Homework 7 Solved

22C:122/55:132, Spring 2001

Douglas W. Jones
  1. Part A: Draw a diagram of the data flow through a divide algorithm, showing the relationship between the AC, MQ, ALU, shifter and multiplexor.
            
       |____Divisor____|         
    	   |      _____________________________________ 
    	   |     |                       ____________  |
    	   |    _|______________________|_           | |
    	   |   |__________________________|-- shift  | |
    	   |   th|     left shift       |tl  | in    | |
    	   |     o------                |    |       | |
    	___|_____|___   |               |    |       | |
           |   A     B   |  |               |    |       | |
          _|      _      |  |               |    |       | |
         | |___(A+B+1)___|  |               |    |       | |
         |      tm|         |               |    |       | |
         |________|_________|_____          |    |       | |
         carry   _|_________|_    |         |    |       | |
          out    \1         0/----o---------|----        | |
                  \_________/               |            | |
                _______|_______      _______|_______     | |
               |>_____ac_______|    |>_____mq_______|    | |
    	           |                    |____________| |
    	           |___________________________________|
    
    This roughly follows the topology of the diagram shown near the start of the notes for Lecture 15, but in enough detail that it is easy to see where the control signal from the multiplexor comes from. This system that will perform an n-bit unsigned division using n-clock pulses, with no additional control circuitry required.

    Part B: What characteristic or characteristics of the system you described in part A prevent a parallel realization of the divide circuit from computing the remainder and quotient in O(log n) time?

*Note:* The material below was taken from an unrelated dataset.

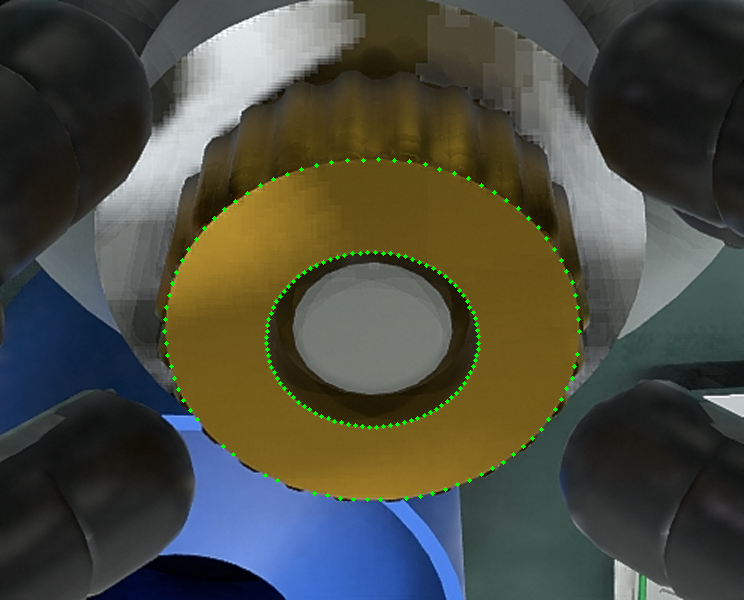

    We could, of course, compose n copies of the shift/ALU/multiplex logic at the heart of this iterative circuit to make a parallel circuit, but this would have an unavoidable delay of O(n) because the input to each stage depends on the output of the previous stage and not just on a fixed shift pattern, and in each stage, the multiplexor setting depends on the carry out of the ALU.

  2. Part A: As given, the reciprocal code required one multiplication per iteration. For each iteration, the number of ones in the guess increases by at most one, indicating that at most one new partial product will be added to the sum representing the current product of guess*i. Rewrite this code to take advantage of this fact.
       reciprocal( i )
       {
          approx = 0;
          bit = 1 << (n - 1);
          one = 1 << n;
          approxi = 0; -- running computation of approx*i
          iss = i << (n - 1); -- running partial product
          repeat n times {
             guess = approx + bit;
             guessxi = approxi + iss; -- compute guess*i
             if (guessxi <= one) {
                approx = guess;
                approxi = guessxi;
             }
             bit = bit >> 1;
             iss = iss >> 1;
          }
          return approx;
       }
    

    Part B: Based on the exercise you did in part A, and on the exercises you did in problem one, how much simpler is the problem of computing reciprocals from the problem of computing generalized quotients.

    It is not simpler! With each iteration, we make a comparison and use the result to determine whether to include a one-bit in the result.